Le concept de résilience suggère une autre façon d'être, une attitude particulière par rapport à la vie. La résilience encourage non seulement à faire face aux difficultés de façon positive, mais à y plonger les yeux ouverts, avec réalisme, avec du soutien et sans dramatisation. Elle nous invite à nous réconcilier avec le mouvement de la vie, avec ses surprises, ses joies, ses aléas et ses vents contraires. La résilience nous apprend à nous servir des situations traumatisantes comme des leviers de transformation personnelle. Elle nous redonne espoir et nous permet d'accéder de nouveau à notre pouvoir personnel et donc au contrôle que nous avons au moins sur nous-même.

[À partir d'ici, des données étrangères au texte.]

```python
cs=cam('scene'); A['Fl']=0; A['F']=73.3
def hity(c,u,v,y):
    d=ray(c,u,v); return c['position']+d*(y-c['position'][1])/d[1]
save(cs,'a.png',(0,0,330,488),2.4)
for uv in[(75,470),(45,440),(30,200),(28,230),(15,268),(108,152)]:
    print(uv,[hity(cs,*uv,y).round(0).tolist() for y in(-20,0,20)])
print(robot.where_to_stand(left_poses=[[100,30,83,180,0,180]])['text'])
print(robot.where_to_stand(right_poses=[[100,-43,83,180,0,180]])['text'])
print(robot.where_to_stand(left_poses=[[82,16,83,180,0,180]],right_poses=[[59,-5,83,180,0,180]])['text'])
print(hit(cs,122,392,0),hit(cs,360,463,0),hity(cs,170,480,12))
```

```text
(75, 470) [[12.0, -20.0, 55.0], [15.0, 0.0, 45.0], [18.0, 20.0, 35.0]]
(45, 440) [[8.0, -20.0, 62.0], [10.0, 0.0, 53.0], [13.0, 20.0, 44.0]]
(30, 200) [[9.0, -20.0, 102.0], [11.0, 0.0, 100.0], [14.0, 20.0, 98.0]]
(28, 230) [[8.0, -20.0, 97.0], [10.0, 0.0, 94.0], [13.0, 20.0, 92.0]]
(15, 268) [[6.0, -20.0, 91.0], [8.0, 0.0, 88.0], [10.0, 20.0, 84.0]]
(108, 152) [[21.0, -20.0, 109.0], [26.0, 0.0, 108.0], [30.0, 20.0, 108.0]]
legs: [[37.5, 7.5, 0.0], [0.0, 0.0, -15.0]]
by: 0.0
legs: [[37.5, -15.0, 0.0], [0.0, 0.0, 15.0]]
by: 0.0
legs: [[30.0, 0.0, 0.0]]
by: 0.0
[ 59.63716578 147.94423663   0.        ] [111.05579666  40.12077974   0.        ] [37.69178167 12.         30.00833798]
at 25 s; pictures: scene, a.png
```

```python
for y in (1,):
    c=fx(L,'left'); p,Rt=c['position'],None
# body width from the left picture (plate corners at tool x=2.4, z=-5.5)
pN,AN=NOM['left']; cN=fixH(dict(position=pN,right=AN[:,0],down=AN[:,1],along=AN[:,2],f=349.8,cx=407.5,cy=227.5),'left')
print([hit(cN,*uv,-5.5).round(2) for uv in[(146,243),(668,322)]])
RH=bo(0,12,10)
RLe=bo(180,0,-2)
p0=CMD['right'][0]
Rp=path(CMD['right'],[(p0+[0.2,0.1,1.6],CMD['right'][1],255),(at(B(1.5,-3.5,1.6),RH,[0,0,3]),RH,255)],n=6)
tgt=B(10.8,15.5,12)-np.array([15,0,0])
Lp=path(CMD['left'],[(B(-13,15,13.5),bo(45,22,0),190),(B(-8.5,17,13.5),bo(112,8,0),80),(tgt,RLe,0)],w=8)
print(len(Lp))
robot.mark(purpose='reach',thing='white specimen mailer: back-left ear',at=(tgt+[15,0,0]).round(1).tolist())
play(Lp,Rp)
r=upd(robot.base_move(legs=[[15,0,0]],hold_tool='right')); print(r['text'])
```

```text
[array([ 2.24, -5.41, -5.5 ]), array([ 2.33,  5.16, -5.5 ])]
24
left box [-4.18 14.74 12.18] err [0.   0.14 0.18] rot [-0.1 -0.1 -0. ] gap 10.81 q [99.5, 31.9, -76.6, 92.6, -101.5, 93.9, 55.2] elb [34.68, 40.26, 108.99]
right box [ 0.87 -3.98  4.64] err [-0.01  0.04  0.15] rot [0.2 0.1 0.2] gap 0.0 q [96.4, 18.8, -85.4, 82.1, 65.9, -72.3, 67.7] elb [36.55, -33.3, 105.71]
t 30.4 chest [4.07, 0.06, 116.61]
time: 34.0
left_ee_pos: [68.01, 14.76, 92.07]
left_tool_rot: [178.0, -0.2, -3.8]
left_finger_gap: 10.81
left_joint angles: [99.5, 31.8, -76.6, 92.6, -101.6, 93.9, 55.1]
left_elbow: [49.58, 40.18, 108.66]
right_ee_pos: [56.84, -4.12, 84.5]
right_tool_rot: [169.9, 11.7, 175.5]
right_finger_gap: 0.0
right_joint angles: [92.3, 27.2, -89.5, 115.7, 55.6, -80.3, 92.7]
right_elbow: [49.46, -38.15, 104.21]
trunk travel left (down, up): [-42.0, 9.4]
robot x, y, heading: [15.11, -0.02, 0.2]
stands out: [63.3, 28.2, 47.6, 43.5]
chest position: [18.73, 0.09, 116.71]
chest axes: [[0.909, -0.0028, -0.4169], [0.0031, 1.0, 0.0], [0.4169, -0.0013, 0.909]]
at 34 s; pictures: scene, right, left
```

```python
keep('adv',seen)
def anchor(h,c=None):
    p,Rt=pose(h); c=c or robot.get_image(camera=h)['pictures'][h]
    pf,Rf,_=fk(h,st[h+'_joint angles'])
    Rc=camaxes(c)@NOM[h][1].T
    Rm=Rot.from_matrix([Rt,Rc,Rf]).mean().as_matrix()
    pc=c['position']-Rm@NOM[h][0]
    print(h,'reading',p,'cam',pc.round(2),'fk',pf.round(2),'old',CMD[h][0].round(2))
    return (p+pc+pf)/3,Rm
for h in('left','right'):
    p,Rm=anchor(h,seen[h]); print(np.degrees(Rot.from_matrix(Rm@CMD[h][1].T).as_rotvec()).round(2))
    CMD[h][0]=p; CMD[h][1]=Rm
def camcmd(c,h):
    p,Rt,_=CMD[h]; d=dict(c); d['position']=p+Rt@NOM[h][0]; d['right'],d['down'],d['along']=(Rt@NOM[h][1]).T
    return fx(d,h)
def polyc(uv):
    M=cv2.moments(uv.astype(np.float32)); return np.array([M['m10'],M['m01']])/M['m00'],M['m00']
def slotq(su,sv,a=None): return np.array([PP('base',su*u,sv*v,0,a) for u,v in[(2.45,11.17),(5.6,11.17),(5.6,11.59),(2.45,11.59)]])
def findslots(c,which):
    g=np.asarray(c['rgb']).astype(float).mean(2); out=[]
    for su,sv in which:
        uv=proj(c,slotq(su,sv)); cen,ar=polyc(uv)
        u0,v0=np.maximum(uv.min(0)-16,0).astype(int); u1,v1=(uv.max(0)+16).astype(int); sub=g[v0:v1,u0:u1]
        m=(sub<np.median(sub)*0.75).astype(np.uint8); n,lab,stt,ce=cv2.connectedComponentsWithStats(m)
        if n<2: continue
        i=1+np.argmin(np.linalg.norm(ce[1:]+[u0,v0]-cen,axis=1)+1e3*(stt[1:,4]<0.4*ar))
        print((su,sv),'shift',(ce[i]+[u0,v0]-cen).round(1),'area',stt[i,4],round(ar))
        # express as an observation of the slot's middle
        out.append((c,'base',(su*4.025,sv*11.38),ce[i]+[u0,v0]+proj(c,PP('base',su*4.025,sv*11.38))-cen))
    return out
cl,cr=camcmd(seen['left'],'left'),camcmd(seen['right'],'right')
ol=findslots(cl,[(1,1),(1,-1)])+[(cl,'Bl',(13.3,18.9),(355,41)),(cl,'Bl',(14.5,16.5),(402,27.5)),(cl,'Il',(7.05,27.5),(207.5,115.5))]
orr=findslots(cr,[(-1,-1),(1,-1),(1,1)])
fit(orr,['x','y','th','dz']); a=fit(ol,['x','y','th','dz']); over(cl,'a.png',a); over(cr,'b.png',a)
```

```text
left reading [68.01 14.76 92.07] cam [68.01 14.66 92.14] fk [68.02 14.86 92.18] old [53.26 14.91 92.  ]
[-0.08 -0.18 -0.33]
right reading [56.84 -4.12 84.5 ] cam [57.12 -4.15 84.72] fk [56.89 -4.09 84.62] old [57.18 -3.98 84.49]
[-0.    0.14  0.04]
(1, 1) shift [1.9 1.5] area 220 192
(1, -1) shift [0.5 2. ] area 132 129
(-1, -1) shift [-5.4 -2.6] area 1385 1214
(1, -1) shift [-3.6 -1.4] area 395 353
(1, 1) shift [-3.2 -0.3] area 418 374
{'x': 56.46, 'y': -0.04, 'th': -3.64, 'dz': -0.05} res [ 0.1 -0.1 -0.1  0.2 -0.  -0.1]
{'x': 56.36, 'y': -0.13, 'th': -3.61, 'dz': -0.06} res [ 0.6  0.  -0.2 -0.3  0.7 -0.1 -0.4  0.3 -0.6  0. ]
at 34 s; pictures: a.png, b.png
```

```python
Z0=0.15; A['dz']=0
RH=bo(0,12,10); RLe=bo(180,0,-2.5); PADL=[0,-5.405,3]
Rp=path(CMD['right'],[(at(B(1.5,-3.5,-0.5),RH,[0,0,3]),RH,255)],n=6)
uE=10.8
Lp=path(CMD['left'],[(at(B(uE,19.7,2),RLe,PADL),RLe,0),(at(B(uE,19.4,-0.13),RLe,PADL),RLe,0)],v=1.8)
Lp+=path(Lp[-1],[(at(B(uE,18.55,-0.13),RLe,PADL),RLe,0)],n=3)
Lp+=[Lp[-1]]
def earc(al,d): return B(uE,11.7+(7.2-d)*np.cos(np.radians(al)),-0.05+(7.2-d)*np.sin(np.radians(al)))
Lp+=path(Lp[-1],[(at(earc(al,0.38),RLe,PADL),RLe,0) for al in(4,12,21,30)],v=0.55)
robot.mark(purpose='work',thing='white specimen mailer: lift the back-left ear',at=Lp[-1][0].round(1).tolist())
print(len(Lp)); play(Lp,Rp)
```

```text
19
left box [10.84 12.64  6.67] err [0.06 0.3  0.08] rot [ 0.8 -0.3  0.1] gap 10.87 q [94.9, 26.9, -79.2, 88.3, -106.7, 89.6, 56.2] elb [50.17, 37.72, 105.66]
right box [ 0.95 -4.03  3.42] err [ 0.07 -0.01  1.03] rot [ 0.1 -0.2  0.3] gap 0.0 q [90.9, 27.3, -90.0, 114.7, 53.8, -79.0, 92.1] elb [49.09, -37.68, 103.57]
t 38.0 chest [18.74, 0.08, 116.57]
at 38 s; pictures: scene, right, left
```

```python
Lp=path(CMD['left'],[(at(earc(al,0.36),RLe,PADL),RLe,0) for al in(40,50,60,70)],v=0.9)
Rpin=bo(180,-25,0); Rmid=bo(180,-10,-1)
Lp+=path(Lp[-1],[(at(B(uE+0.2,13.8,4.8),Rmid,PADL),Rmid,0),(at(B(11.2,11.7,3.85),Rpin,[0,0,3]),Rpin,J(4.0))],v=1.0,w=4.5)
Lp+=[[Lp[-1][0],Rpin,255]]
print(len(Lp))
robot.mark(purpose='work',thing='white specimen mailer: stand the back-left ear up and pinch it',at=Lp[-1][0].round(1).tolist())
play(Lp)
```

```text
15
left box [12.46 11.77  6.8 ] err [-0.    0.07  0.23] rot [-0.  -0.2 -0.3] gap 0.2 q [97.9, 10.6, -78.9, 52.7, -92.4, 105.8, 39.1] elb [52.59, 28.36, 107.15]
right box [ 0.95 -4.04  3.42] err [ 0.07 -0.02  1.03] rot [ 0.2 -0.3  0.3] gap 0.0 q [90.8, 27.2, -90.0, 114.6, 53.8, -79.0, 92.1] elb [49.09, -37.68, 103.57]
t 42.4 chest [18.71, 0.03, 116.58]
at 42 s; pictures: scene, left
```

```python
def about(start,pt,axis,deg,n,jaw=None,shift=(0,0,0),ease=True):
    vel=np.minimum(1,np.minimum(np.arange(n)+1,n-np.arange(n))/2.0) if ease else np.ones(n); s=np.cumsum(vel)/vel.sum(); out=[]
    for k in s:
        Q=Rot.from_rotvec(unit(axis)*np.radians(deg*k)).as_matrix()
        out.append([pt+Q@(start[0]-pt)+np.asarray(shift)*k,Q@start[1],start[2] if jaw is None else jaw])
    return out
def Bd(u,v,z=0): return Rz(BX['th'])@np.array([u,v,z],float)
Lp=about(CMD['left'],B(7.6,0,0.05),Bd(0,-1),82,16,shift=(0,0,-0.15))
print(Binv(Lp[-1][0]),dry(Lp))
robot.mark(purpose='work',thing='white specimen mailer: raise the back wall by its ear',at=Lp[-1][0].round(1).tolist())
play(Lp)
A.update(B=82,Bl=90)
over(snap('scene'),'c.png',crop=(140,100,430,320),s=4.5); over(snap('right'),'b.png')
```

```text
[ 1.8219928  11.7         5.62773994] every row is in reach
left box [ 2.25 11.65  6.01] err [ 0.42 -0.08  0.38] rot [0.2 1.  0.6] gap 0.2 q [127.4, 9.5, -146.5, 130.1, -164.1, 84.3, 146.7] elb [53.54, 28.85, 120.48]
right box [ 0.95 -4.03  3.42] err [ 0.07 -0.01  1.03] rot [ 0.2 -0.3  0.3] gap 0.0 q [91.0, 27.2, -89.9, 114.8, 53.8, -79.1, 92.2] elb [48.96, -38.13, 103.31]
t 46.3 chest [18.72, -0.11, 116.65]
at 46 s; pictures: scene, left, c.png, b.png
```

Selon Boris Cyrulnik "Notre histoire n'est pas un destin. Ce qui est écrit ne l'est pas pour longtemps. Ce qui est vrai aujourd'hui ne le sera plus demain car les déterminismes humains sont de courte échéance. Nos souffrances nous contraignent à la métamorphose et nous espérons toujours changer notre manière de vivre." Ainsi, si l'on arrive à trouver les conditions qui favorisent la résilience dans cet "après" qui nous attend, il existera alors une possibilité de réparation. Donc l'après peut être plein de force et plein d'espoir pour un avenir meilleur qui nous permettra de tirer les leçons de cette épreuve dramatique, à la condition que l'on soit capable d'en faire quelque chose, à la condition que cela ne nous grandisse en tant personne, à la condition que cela nous permettre de grandir en tant que collectif comme de société. "L'après", ce sera cela aussi!